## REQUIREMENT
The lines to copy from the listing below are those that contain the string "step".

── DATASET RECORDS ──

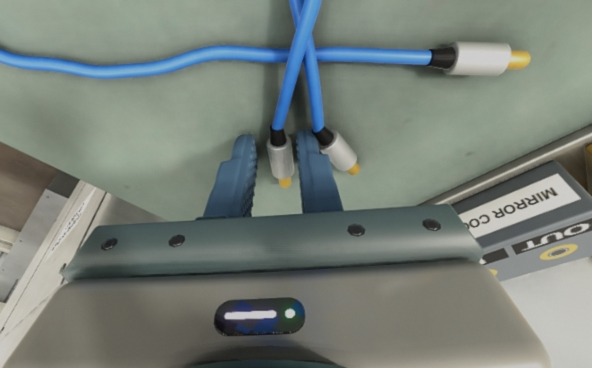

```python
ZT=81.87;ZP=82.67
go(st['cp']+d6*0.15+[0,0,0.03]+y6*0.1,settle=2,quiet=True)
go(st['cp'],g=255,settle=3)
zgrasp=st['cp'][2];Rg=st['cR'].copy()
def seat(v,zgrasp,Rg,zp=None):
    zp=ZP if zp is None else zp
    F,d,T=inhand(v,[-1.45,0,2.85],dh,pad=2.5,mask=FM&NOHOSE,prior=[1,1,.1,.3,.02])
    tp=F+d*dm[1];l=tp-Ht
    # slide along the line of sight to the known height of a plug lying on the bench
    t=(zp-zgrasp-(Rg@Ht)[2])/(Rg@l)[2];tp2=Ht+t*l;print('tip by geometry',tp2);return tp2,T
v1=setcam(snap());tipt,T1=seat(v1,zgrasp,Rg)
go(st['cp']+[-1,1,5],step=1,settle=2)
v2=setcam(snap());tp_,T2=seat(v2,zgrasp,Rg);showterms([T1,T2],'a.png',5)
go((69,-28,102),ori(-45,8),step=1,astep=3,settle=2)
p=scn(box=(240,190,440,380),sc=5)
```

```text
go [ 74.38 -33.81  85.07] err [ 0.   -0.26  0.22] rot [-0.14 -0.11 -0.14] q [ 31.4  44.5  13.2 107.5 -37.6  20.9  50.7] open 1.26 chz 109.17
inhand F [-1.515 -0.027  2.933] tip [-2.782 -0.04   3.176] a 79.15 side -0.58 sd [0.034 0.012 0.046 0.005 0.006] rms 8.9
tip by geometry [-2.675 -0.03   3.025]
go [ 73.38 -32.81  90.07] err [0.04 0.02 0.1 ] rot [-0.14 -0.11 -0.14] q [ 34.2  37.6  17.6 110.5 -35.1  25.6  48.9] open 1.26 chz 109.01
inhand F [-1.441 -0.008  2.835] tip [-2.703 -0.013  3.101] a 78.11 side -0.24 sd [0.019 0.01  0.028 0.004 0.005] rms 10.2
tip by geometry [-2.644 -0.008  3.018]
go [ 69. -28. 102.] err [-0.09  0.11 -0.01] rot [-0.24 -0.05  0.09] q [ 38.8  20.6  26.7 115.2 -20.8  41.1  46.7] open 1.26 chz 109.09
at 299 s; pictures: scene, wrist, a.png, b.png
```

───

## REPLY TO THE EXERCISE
go(st['cp']+[-1,1,5],step=1,settle=2)
go((69,-28,102),ori(-45,8),step=1,astep=3,settle=2)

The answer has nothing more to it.